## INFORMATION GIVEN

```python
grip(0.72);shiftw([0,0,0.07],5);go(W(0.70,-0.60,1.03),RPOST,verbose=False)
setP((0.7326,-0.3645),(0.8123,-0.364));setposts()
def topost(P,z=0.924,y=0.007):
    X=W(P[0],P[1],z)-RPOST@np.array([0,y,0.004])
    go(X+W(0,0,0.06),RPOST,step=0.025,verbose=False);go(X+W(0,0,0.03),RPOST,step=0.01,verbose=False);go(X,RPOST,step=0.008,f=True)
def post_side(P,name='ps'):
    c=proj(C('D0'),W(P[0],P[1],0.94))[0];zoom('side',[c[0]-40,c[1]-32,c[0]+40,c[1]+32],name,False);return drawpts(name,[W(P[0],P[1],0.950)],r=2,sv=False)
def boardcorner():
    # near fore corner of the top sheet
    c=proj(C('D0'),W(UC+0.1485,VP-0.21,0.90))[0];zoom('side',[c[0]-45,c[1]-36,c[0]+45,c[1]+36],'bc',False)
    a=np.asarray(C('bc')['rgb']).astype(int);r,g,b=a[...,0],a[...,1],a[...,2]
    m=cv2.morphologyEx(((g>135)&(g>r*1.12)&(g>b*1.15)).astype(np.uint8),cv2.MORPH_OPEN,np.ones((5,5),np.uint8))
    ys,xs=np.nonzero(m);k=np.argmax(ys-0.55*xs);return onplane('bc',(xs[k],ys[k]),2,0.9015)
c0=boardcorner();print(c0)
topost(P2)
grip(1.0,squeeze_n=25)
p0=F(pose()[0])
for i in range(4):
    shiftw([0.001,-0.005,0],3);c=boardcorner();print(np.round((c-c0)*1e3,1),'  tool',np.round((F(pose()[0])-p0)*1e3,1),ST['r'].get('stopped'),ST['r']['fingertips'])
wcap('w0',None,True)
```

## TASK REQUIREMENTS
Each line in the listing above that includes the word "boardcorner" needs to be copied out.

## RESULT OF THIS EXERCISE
def boardcorner():
c0=boardcorner();print(c0)
    shiftw([0.001,-0.005,0],3);c=boardcorner();print(np.round((c-c0)*1e3,1),'  tool',np.round((F(pose()[0])-p0)*1e3,1),ST['r'].get('stopped'),ST['r']['fingertips'])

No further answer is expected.